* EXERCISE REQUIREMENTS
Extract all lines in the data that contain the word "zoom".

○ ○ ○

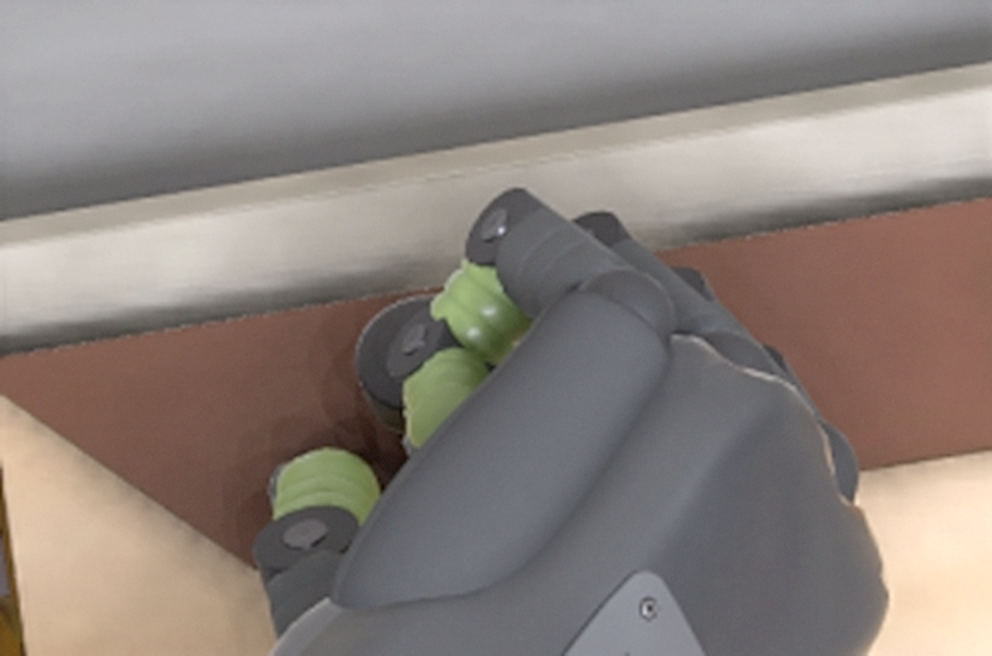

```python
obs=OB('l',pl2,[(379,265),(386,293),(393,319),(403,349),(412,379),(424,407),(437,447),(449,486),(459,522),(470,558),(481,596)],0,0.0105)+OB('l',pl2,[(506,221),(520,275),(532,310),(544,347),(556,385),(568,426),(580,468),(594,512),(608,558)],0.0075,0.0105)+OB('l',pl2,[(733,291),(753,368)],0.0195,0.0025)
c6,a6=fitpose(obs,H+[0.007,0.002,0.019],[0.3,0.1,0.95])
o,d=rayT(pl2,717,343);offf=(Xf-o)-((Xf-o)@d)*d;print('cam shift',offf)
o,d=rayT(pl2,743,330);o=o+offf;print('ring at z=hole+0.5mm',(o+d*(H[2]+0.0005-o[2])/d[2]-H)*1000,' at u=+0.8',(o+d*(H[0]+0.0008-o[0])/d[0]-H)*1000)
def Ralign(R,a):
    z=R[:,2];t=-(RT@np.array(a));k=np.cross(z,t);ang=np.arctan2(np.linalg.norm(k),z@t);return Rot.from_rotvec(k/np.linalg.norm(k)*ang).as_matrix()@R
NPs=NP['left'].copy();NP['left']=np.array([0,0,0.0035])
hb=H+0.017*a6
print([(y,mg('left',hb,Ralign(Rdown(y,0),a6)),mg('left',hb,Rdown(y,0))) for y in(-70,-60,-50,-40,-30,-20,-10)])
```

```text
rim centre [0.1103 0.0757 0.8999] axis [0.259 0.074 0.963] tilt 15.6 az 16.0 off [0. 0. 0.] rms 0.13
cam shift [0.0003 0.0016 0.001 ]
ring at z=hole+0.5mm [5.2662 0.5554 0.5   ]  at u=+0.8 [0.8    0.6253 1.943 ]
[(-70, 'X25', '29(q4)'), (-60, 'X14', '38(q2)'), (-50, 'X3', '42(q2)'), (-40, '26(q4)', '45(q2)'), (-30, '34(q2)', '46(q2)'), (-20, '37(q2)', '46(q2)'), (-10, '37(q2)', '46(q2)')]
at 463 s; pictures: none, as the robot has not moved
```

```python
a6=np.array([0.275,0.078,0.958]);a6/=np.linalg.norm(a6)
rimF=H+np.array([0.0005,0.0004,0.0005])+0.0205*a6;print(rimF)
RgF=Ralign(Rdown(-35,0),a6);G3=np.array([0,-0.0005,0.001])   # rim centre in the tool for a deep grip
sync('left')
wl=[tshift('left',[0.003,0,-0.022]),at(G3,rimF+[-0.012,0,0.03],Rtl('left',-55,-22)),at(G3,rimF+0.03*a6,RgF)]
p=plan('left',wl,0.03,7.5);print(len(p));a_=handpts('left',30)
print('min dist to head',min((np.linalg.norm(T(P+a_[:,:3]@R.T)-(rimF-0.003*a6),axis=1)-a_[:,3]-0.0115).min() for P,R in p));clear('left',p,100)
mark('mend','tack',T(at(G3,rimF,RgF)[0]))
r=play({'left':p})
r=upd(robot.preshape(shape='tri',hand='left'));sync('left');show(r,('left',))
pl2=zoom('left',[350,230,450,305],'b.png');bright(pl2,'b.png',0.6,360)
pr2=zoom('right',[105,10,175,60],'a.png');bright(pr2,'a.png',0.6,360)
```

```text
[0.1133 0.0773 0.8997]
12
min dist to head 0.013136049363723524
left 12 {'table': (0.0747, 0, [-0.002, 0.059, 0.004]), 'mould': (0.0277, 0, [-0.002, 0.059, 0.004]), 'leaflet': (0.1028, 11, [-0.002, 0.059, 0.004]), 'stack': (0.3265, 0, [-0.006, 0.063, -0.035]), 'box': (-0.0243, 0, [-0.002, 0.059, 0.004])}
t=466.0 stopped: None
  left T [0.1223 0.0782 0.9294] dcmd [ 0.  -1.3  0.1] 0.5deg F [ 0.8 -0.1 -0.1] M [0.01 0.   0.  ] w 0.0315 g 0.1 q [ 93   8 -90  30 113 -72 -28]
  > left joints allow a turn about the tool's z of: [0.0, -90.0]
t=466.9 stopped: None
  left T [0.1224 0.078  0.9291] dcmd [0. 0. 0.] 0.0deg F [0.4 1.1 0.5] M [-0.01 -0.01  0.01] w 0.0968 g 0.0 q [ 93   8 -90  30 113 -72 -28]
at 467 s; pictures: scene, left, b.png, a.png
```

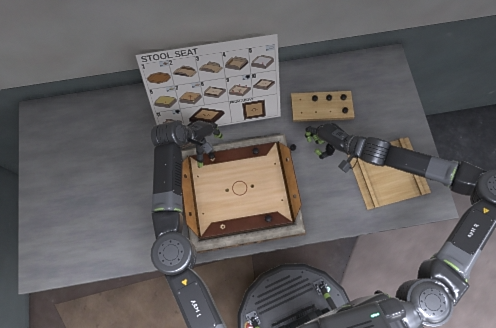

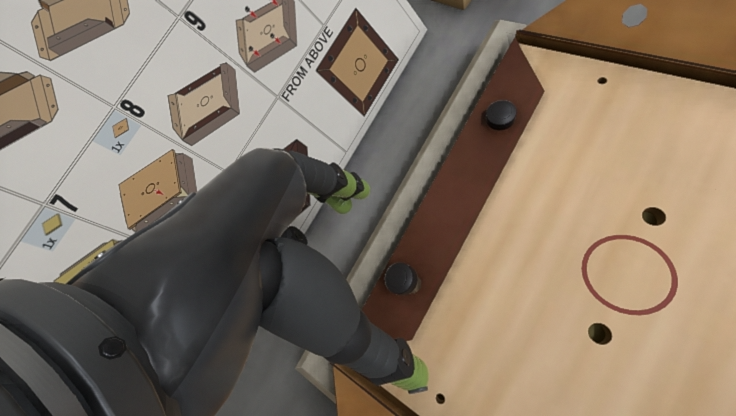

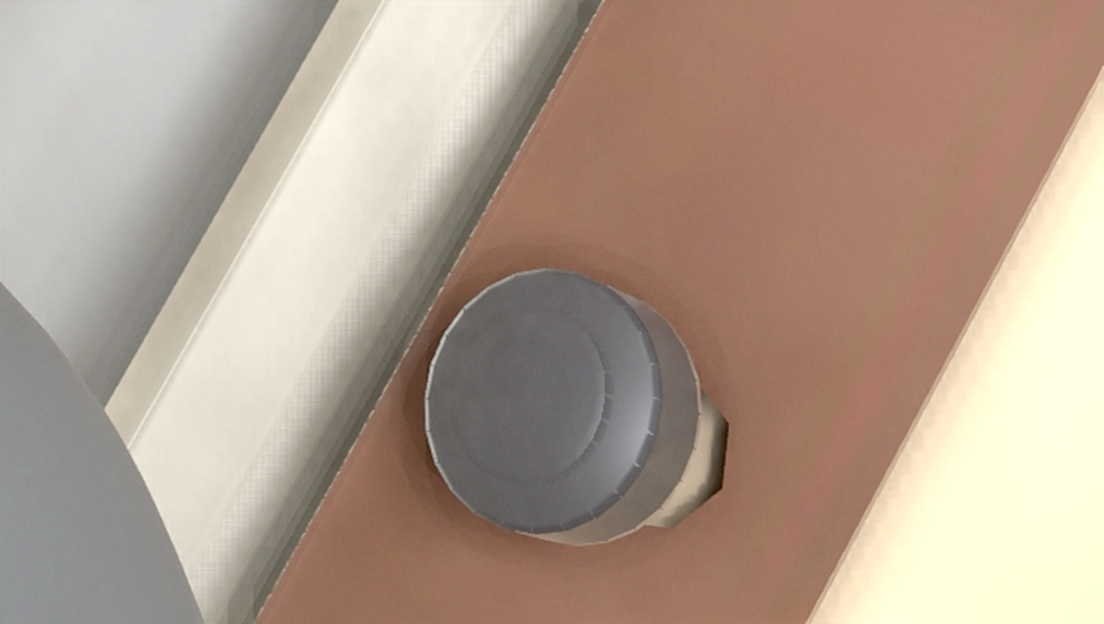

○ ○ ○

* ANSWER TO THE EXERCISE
pl2=zoom('left',[350,230,450,305],'b.png');bright(pl2,'b.png',0.6,360)
pr2=zoom('right',[105,10,175,60],'a.png');bright(pr2,'a.png',0.6,360)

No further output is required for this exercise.